Basilio Baltasar
Cuando la muerte de un escritor se lamenta como si fuera un acontecimiento nacional se comprende el poder, el carisma y la influencia de su figura. Al extinguirse, al desaparecer, el hombre se revela. He aquí una expresión inesperada del mito cristiano de la resurrección. ¿Acaso no nos parece más vivo Monsiváis ahora que cuando estaba vivo? ¿No se ha revelado más intenso y elocuente el conjunto de su obra?
Los biógrafos de Monsiváis han rastreado la transformación del que en vida, mientras iba siendo escritor, periodista, cronista, crítico, se pronunciaba ya como un taumaturgo elegido para increpar a México.
Lo dijo José Emilio Pacheco: Monsiváis ha sido valiente, lúcido, implacable.
En estas tres posturas del alma reconozco yo una potencia que en Carlos se destilaba como ironía, como inteligencia en su más activa penetración.
En su día me complació descubrir la complicidad que podía cultivar con Monsiváis: nuestra común desafección por la tauromaquia. Ver en la fiesta nacional el horror que es la fiesta nacional y contemplar, no sin humor, el hechizo en el que viven sus partidarios, resalta la importancia de las afinidades elegidas, las adquiridas mediante el deliberado uso de la preferencia. Prefiero esto y no aquello -sea cual sea la tendencia dominante, el gusto compartido, la opinión unánimemente aplaudida.

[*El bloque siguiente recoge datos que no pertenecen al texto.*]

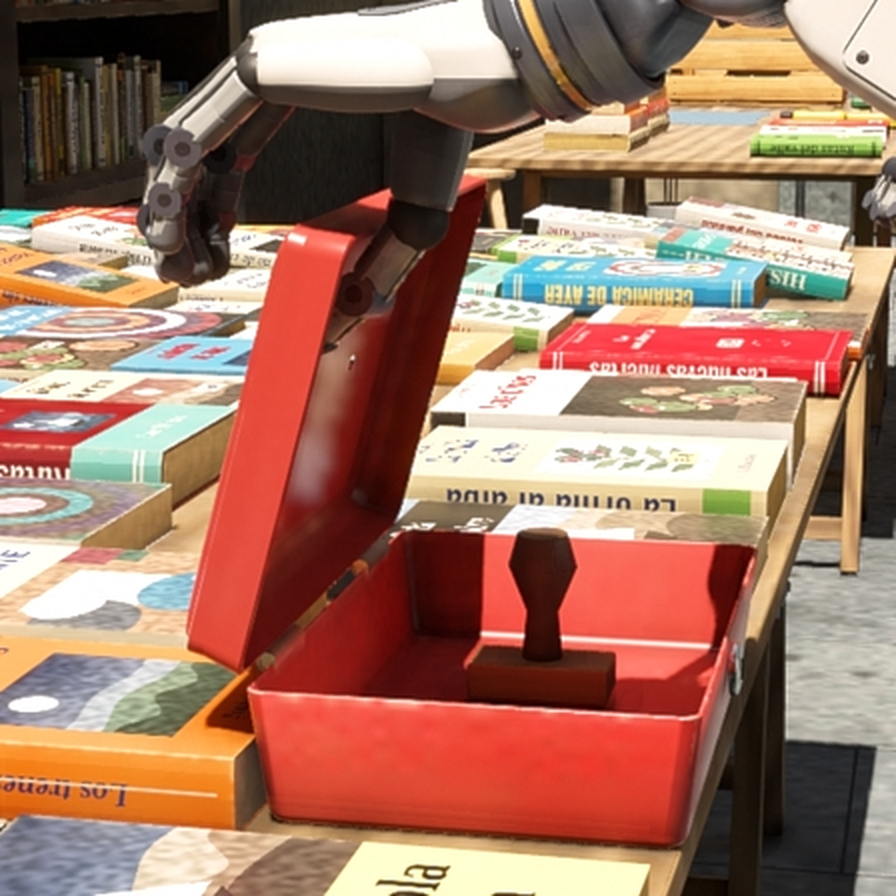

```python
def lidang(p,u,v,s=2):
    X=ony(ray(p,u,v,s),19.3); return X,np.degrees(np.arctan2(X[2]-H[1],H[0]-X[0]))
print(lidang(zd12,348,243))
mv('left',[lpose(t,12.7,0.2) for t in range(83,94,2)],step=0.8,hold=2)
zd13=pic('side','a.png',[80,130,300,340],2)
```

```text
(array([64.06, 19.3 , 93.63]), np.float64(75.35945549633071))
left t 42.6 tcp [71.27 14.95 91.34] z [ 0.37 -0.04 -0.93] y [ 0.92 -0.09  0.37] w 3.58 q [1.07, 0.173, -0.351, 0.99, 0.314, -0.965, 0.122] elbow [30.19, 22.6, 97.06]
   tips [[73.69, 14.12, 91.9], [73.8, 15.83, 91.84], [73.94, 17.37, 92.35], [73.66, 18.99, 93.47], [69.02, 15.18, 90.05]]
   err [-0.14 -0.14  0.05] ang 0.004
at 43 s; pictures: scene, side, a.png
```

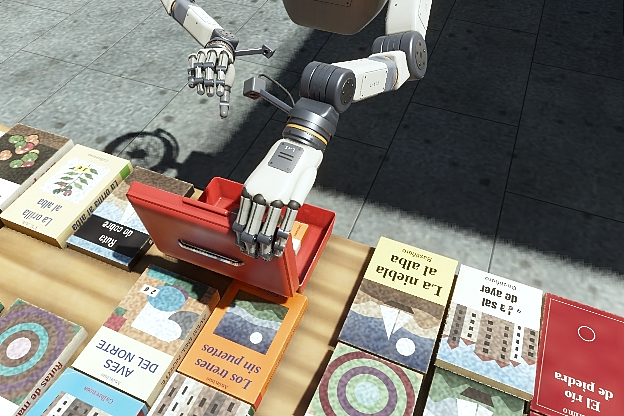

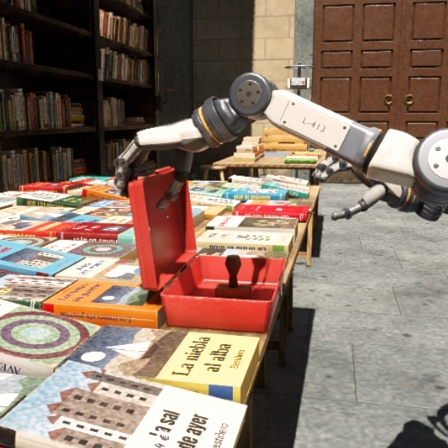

Dijo Monsiváis de Alfonso Reyes que fue alguien que creyó en el conocimiento. Y pienso que lo mismo puede decirse de Monsiváis: ¿no es ésta acaso la más radical y menos complaciente de las creencias, la menos ingenua, la más exigente, la agotadora e incansable búsqueda que distingue a los hombres incrédulos?
Su prolífica producción ensayística, su ejercicio del periodismo mordaz, la crónica incesante de un presente que sin él no habría existido, testifican esta pasión por el conocimiento y, al mismo tiempo, la ligereza de espíritu que distingue a los ironistas. Pues lo demasiado pesado los aplastaría.
Siendo nosotros tan españoles, tan canónicos en las formas del cabreo nacional, en la majestuosidad de nuestras pretensiones, en nuestro sacramental engolamiento, debe resultarnos forzosamente extraño el espíritu jovial, malicioso del ironista que fue Monsiváis.
La sátira sin embargo es otra cosa: es una suspensión temporal de la ironía. La sátira es la más liviana de las violencias que uno puede consentirse. La más benévola de las indignaciones. La impostura cultural podría escandalizarnos pero todo queda en ese ejercicio de punzante sarcasmo. ¿Acaso no es lo peor que se nos puede reprochar?
Su obra, afortunadamente editada, evocará la huella de un hombre forjado por el humor, la inteligencia, la tenacidad, la conmoción por la condición humana, la simpatía por la condición animal y el esmero por la lengua que hace irrefutable al pensamiento.